La responsabilidad en el lenguaje es necesaria para una IA responsable
En un momento en que la atención prestada a la IA es máxima por parte de la prensa, los responsables políticos y los políticos, es crucial evitar generar malentendidos utilizando términos (¿deliberadamente?) engañosos.

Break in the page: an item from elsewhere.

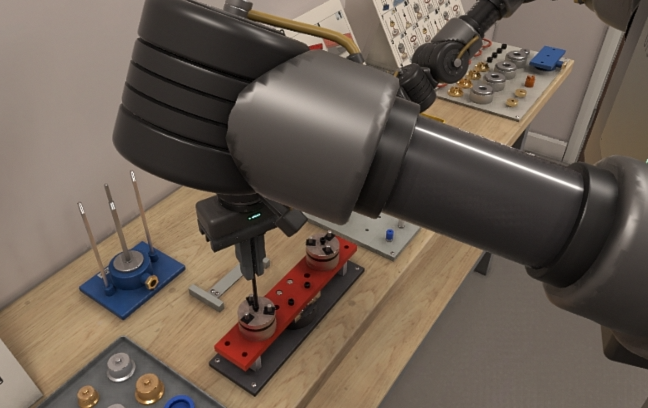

El uso de una terminología más precisa es esencial no sólo para una correcta comprensión científica del fenómeno, sino también para el desarrollo de estrategias que mitiguen las imprecisiones producidas por los modelos de inteligencia artificial. Definir un error de inferencia como una alucinación no es sólo una forma fácil de transmitir un concepto. Corre el riesgo de ser un sistema que cambia insidiosamente la naturaleza misma del concepto en su esencia, acercándolo a lo que se pretende transmitir.
Es difícil convencer al público de que es necesario enseñar ética a una calculadora grande y compleja. Es mucho más fácil hacerlo si conviertes esa calculadora en una mente tan sensible que incluso alucina.
¿No queremos hablar del error de inferencia porque es demasiado complejo? La confabulación, con toda su ambigüedad, es una metáfora poderosa: nos recuerda que la IA no está enferma ni es maliciosa, sino un sistema que busca la coherencia estadística a toda costa, porque es la única verdad en un sistema que -estructuralmente- es incapaz de entender el concepto de verdad.
l riesgo más insidioso es acostumbrarse a las patrañas. Si normalizamos la idea de que la IA puede «cometer errores creativos», corremos el riesgo de erosionar la confianza en el propio conocimiento. El reto para los expertos no es sólo técnico -mejorar los algoritmos-, sino cultural: redefinir la forma en que hablamos de estos errores, eligiendo palabras que respeten tanto la ciencia como la dignidad humana. Porque, al fin y al cabo, las metáforas que utilizamos determinan nuestra forma de entender -y gobernar- la tecnología.